Tuesday, April 1, 2008

Lehman: We Don’t Need Money But We’ll Raise Some

After the Bear Stearns (BSC: 10.73 +0.24 +2.29%) fiasco, it seems one of the most-used lines by financial company spokespeople or the CEOs themselves is something like “we don’t need money”. It’s rather ironic to hear them say that even as they are trying desperately to raise money. One case in point is Lehman Brothers (LEH: 41.47 +3.83 +10.18%) which says it doesn’t need money but that it’s selling at last $3 billion worth of shares to raise capital.
Lehman’s stock declined after this announcement although an “insider” claims that there is a lot of interest in subscribing to these new convertible preferred shares. Unlike normal shares, this offering will offer a coupon payment of 7% to 7.5% and a conversion premium of 30% above market. As with most convertible bonds/shares, it is simply a way of packaging a loan where the loan principal will be paid back as predetermined number of shares.

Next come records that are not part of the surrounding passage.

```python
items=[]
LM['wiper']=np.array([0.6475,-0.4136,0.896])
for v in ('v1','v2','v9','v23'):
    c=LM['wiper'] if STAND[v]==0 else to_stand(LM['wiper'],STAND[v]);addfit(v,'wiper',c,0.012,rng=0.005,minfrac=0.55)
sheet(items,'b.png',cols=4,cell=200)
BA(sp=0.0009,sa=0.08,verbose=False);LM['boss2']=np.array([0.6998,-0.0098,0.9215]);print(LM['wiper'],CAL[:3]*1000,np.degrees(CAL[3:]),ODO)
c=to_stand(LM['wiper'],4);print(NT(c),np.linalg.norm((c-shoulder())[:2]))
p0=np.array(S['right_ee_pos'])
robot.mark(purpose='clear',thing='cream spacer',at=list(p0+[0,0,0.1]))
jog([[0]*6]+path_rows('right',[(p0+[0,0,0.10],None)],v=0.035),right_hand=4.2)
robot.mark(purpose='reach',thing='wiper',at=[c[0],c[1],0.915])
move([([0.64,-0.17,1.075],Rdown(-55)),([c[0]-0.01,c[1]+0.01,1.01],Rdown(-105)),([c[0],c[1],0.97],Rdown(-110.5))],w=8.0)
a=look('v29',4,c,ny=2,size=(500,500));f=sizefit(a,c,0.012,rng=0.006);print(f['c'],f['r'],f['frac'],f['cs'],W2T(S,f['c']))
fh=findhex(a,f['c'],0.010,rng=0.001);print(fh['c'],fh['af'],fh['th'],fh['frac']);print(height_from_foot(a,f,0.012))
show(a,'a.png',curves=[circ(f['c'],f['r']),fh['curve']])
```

Some analysts have raised Lehman’s rating and say their share prices are below fair value. So while that may well be the case, one has to ask why a company that doesn’t need capital is putting together a deal to borrow money with what might under normal circumstances seem a relatively high premium both in coupon payments as well as in the low share price at which the shares would be issued.